"We have discovered a very young crater in the southern mid-latitudes of Mars that shows evidence of liquid water in Mars' recent past," said Andreas Johnsson at the University of Gothenburg.
The southern hemisphere of Mars is home to a crater that contains very well-preserved gullies and debris flow deposits, researchers said.
The geomorphological attributes of these landforms provide evidence that they were formed by the action of liquid water in geologically recent time, they said.
Debris flows on Earth often cause significant material destruction and even human casualties, when they occur in built-up areas. During a debris flow, a mixture of stones, gravel, clay and water moves rapidly down a slope.

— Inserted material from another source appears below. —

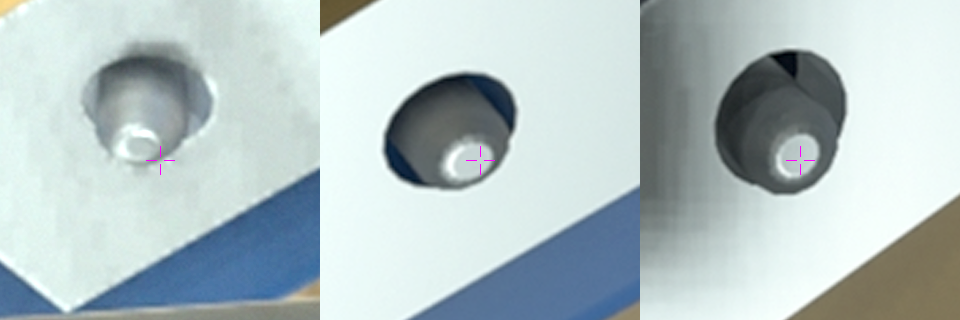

When the sediment subsequently stops, it displays characteristic surface features such as lobate deposits and paired levees along flow channels.
It is these landforms that Johnsson has identified on Mars. The research group has been able to compare the landforms on Mars with known debris flows on Svalbard with the aid of aerial photography and field studies.
"Our fieldwork on Svalbard confirmed our interpretation of the Martian deposits. What surprised us was that the crater in which these debris flows have formed is so young," said Johnsson.
Crater statistics allowed Andreas Johnsson and his co-authors to determine that the age of the crater to be approximately 200,000 years. This means that the crater was formed long after the most recent proposed ice age on Mars, which ended around 400,000 years ago.
"Gullies are common on Mars, but the ones which have been studied previously are older, and the sediments where they have formed are associated with the most recent ice age. Our study crater on Mars is far too young to have been influenced by the conditions that were prevalent then," Johnsson said.
The study crater is situated in the mid-latitudes of Mars' southern hemisphere, superposed on what is known as the rampart ejecta of a nearby larger crater.
A rampart ejecta display a "flowerlike" form around the host crater, and scientists have interpreted this as being the result of an impact in wet or ice-rich ground.
The study was published in the journal Icarus.